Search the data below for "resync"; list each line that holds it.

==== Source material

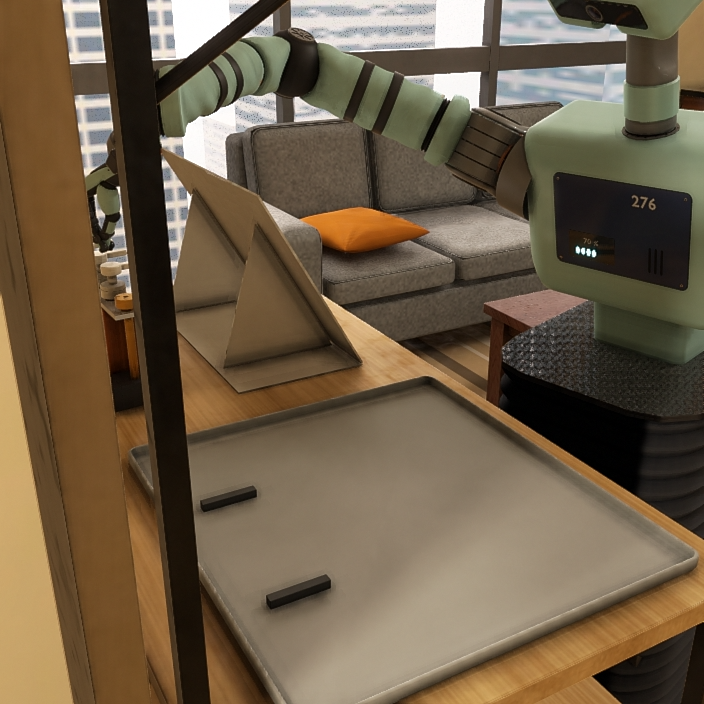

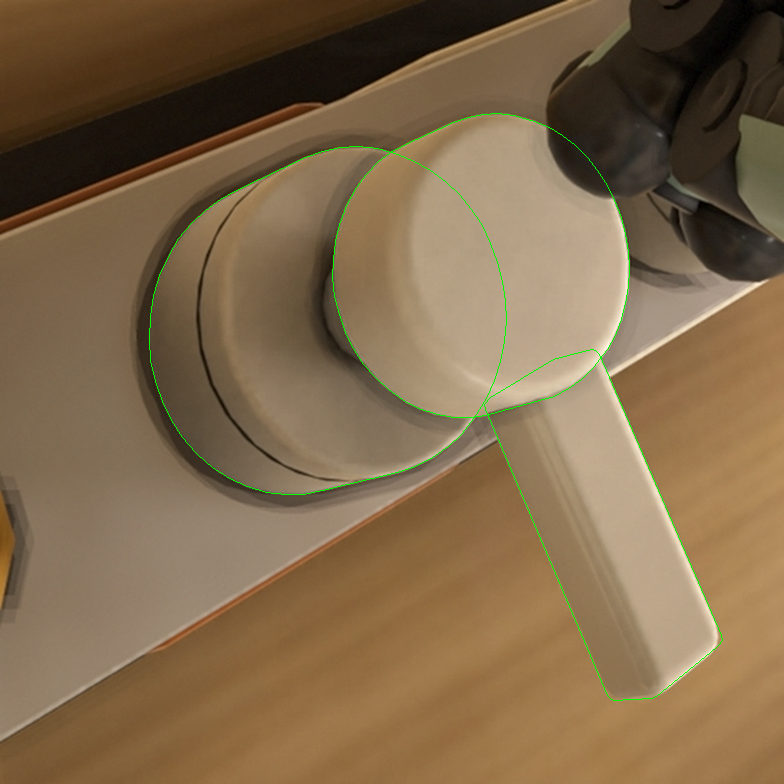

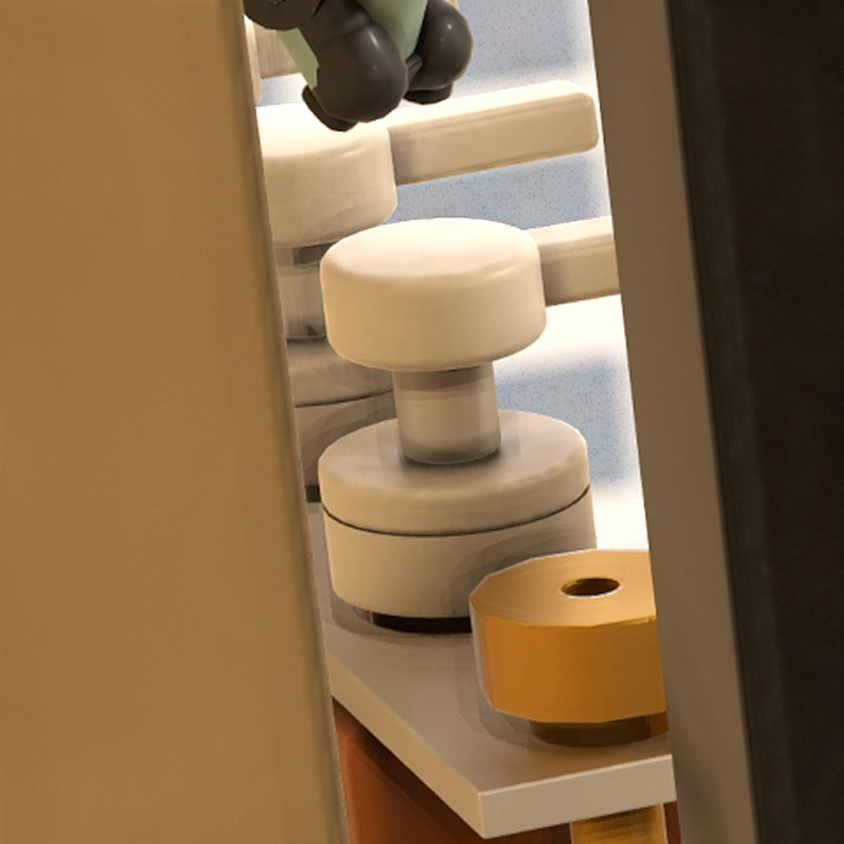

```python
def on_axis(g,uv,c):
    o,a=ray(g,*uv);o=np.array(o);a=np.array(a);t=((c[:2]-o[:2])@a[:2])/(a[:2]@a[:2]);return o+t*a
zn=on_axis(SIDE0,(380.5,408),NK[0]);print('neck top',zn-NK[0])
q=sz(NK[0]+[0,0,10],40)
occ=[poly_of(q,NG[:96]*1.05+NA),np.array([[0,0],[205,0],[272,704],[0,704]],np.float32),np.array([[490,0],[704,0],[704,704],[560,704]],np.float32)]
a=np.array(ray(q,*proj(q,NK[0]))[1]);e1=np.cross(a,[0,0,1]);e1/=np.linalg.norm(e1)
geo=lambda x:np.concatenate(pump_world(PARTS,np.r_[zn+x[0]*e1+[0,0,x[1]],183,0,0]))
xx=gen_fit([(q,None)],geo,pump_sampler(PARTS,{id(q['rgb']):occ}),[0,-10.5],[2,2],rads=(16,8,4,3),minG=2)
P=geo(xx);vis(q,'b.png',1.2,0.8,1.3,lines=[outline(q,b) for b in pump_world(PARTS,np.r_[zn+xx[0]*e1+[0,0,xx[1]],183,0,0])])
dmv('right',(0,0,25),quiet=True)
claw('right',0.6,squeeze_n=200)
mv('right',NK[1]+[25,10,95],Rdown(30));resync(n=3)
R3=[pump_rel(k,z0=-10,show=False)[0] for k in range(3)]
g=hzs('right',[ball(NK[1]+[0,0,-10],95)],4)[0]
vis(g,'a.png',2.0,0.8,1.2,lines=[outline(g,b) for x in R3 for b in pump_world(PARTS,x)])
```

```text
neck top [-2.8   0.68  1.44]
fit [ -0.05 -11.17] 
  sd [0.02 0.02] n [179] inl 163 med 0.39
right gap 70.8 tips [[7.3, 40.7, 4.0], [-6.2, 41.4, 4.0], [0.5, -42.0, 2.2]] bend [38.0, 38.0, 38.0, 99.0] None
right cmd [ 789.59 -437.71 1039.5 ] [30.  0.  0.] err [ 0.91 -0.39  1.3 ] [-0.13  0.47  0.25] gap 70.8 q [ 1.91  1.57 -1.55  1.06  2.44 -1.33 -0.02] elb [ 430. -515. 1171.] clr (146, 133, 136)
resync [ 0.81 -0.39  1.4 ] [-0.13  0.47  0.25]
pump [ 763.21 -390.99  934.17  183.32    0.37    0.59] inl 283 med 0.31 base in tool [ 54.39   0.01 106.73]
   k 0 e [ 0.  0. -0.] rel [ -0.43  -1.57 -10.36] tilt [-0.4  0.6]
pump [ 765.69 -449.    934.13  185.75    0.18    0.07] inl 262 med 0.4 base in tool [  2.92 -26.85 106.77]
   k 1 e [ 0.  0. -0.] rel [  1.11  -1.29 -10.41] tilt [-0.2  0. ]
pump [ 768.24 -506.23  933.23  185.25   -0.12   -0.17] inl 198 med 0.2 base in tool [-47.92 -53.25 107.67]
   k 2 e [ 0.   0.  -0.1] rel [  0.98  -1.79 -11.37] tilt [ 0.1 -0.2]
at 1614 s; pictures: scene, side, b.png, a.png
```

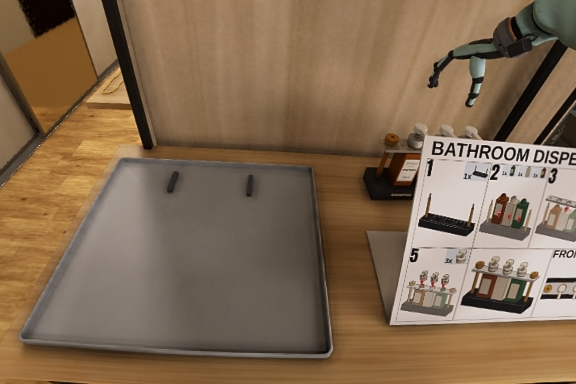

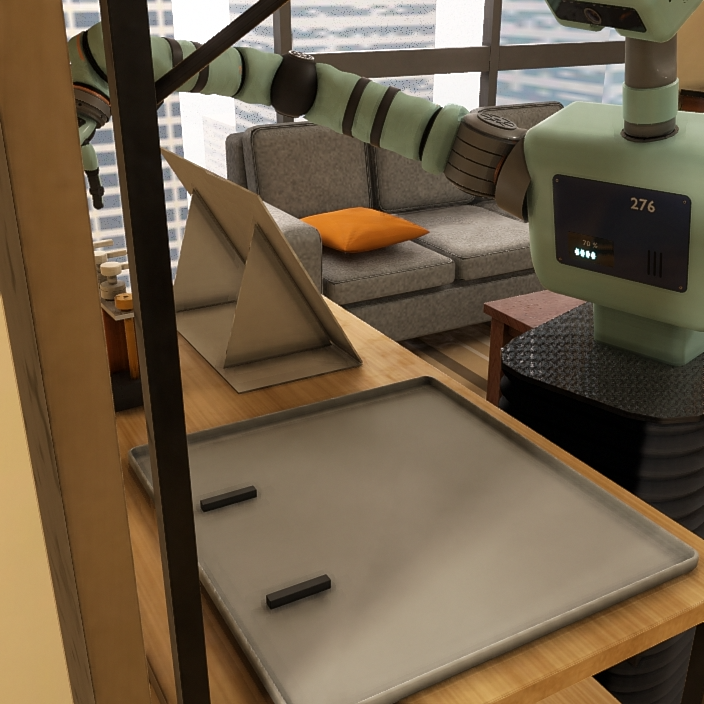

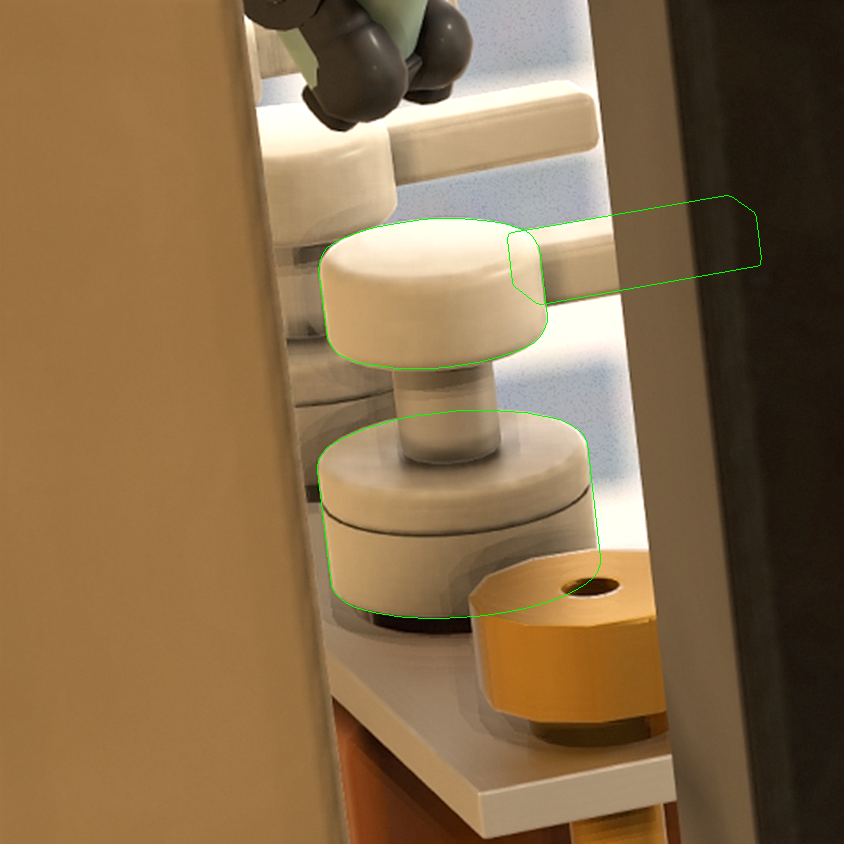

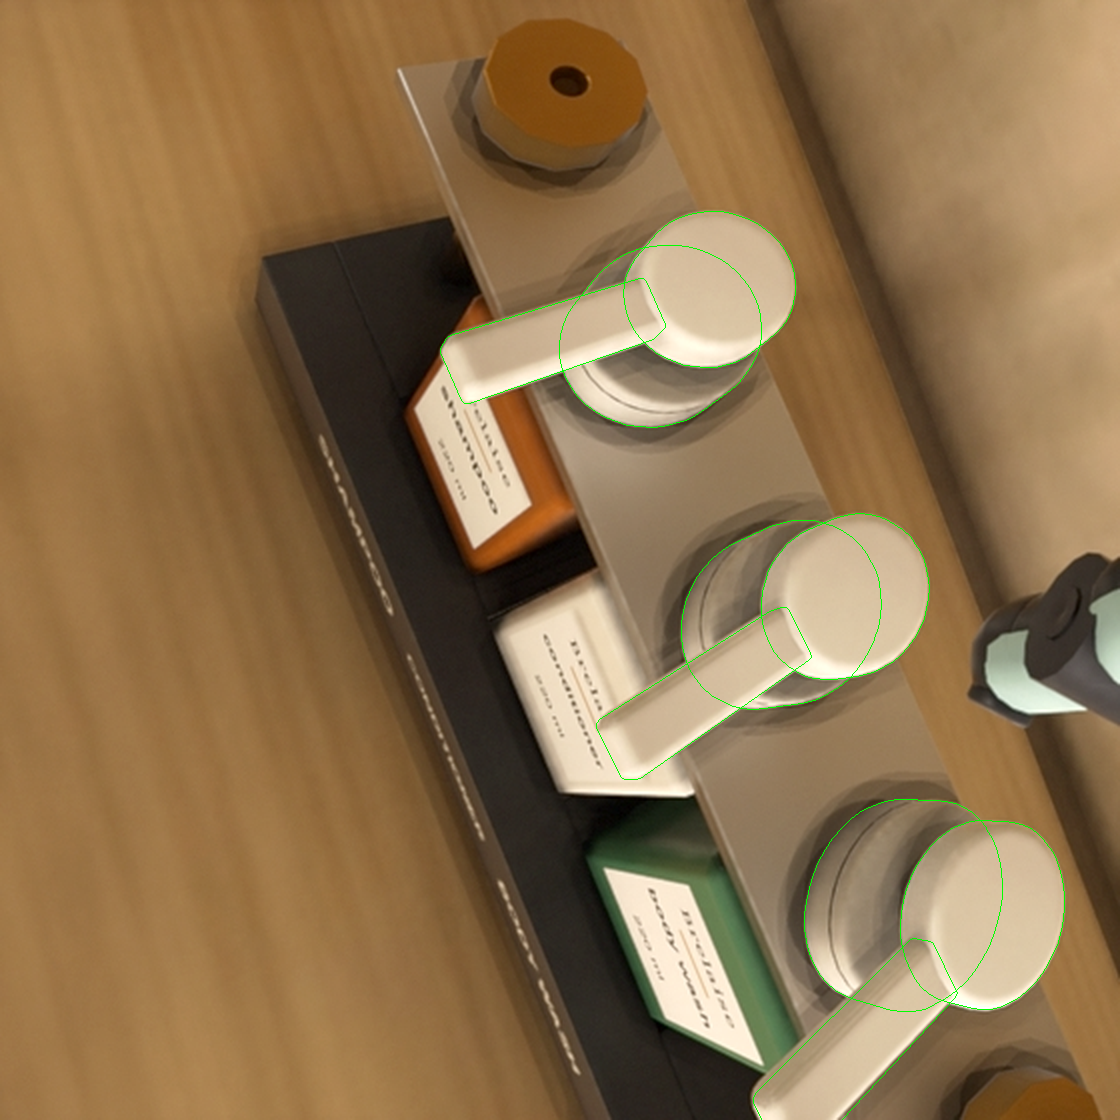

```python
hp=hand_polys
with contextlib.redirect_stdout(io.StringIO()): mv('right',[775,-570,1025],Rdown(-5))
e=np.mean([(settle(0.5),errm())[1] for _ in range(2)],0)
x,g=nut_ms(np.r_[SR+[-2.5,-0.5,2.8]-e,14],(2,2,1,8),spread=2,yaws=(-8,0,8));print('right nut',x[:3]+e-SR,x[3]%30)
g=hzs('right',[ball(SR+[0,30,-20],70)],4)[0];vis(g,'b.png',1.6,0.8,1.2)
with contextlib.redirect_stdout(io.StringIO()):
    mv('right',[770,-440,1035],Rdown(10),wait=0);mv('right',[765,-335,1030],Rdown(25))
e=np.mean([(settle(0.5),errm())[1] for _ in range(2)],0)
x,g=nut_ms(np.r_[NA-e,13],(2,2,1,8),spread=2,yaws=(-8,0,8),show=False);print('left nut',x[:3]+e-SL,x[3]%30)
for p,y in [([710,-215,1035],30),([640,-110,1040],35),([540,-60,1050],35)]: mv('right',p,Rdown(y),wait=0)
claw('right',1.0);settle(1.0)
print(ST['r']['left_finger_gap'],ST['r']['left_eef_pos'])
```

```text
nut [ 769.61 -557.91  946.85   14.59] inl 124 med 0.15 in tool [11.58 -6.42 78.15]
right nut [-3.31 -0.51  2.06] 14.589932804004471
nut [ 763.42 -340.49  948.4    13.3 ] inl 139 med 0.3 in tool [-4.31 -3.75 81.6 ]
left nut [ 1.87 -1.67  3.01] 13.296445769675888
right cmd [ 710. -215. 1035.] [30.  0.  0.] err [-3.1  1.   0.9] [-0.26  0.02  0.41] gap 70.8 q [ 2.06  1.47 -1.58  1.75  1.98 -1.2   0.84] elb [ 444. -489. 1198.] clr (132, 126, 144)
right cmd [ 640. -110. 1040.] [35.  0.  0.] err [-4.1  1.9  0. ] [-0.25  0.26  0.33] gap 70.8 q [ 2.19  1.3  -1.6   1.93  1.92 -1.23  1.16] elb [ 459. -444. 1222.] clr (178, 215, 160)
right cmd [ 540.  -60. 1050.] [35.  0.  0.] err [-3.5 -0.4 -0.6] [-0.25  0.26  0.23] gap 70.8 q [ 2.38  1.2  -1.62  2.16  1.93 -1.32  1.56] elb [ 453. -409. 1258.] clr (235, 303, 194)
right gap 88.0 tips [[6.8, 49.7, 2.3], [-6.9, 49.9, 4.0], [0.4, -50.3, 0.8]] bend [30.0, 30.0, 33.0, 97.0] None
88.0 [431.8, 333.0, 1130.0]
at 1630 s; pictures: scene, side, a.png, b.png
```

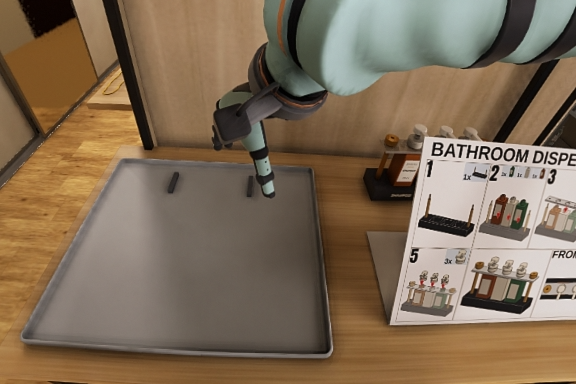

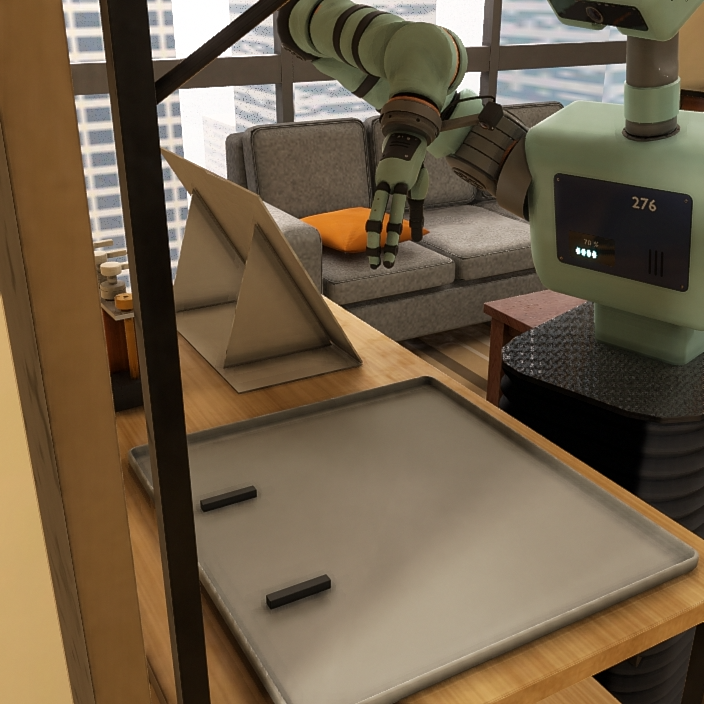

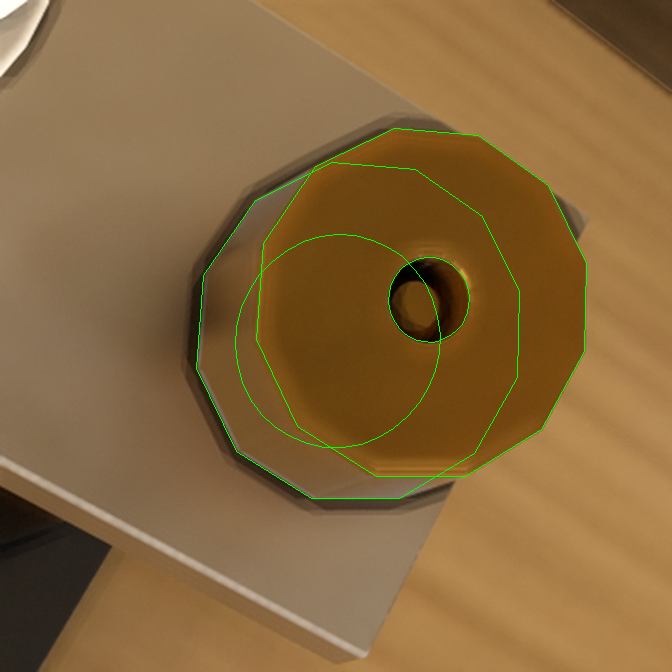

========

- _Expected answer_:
mv('right',NK[1]+[25,10,95],Rdown(30));resync(n=3)
resync [ 0.81 -0.39  1.4 ] [-0.13  0.47  0.25]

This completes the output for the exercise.